For Patients Treated with Oral Chemotherapy, Rocky Mountain Cancer Centers’ In-House Pharmacy Truly Delivers
There’s not much about chemotherapy that’s easy or pleasant. But for those patients who need oral chemotherapy, Rocky Mountain Cancer Centers has found a way to take some of the stress and headache out of the process: A centralized, in-house pharmacy. That delivers.
“We take care of prior authorizations, financial assistance, counseling, dispensing the drugs, following up, and doing refills,” says Matthew Schulz, PharmD, oral oncology pharmacist at Rocky Mountain Cancer Centers. While the in-house pharmacy is centralized, and located in Denver, most medications are delivered to RMCC’s clinics, or to the patient’s home, within three to five working days, Schulz says.
The coordinated system lets patients get drugs faster, which means they can start treatment sooner.
Since 2014, RMCC’s centralized pharmacy has filled prescriptions for more than 2,200 patients.
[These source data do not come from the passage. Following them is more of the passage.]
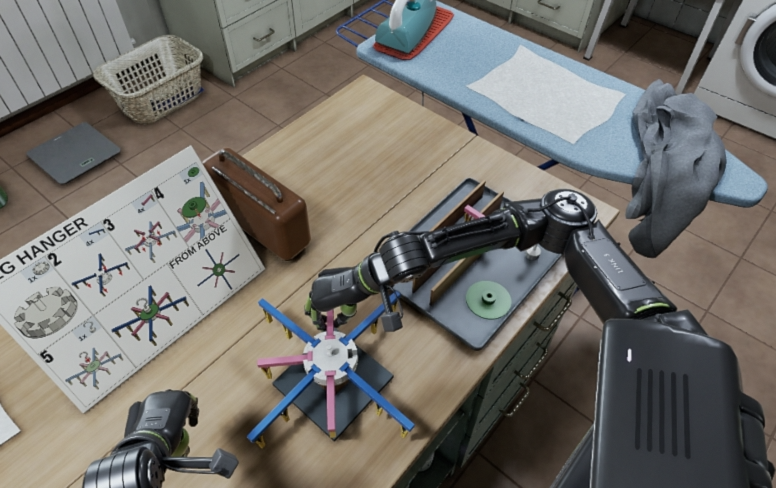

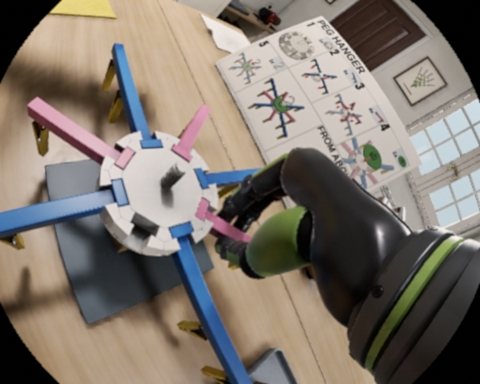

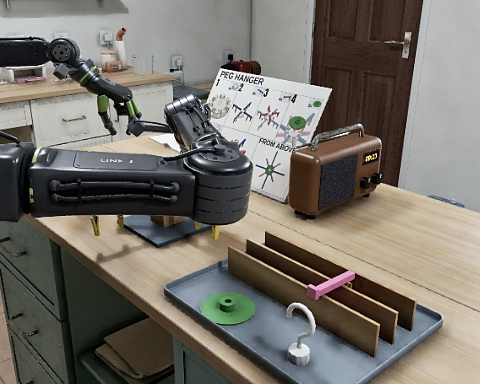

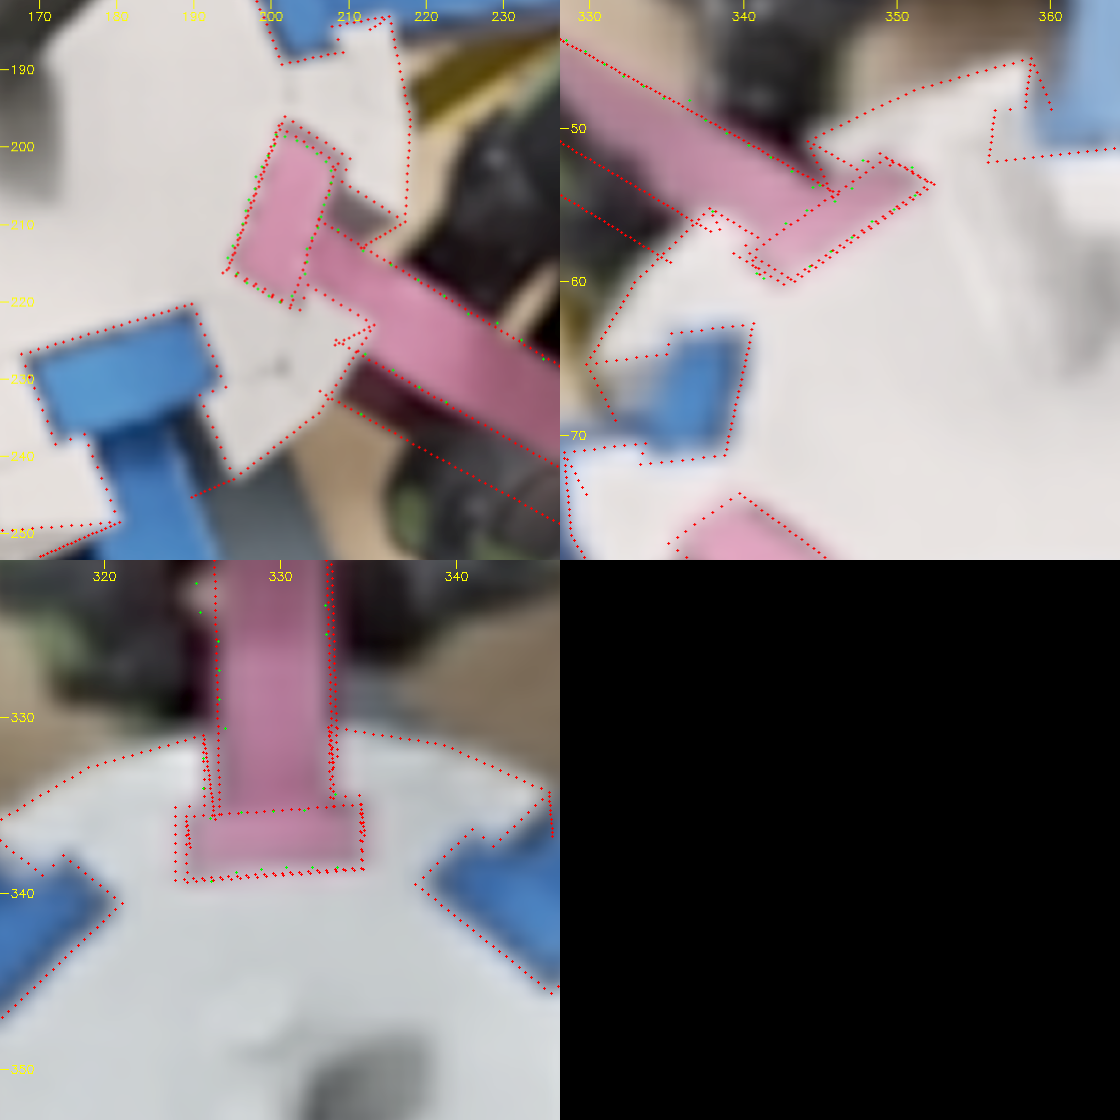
The majority of those prescriptions were for oral chemotherapy drugs, Schulz says, although the pharmacy also provides medications to ease treatment side effects.
In most cases, the in-house pharmacy can provide medications at lower cost than commercial pharmacies. In addition, RMCC staff can not only verify a patient’s coverage before dispensing the drugs, but also can explore options and resources to help patients offset the often high cost of chemotherapies. “It is our goal to ensure they pay the lowest possible price for the drug,” Schulz says. If for some reason we can’t provide the most affordable copay here at our pharmacy, we send it to the pharmacy that can accomplish that goal.”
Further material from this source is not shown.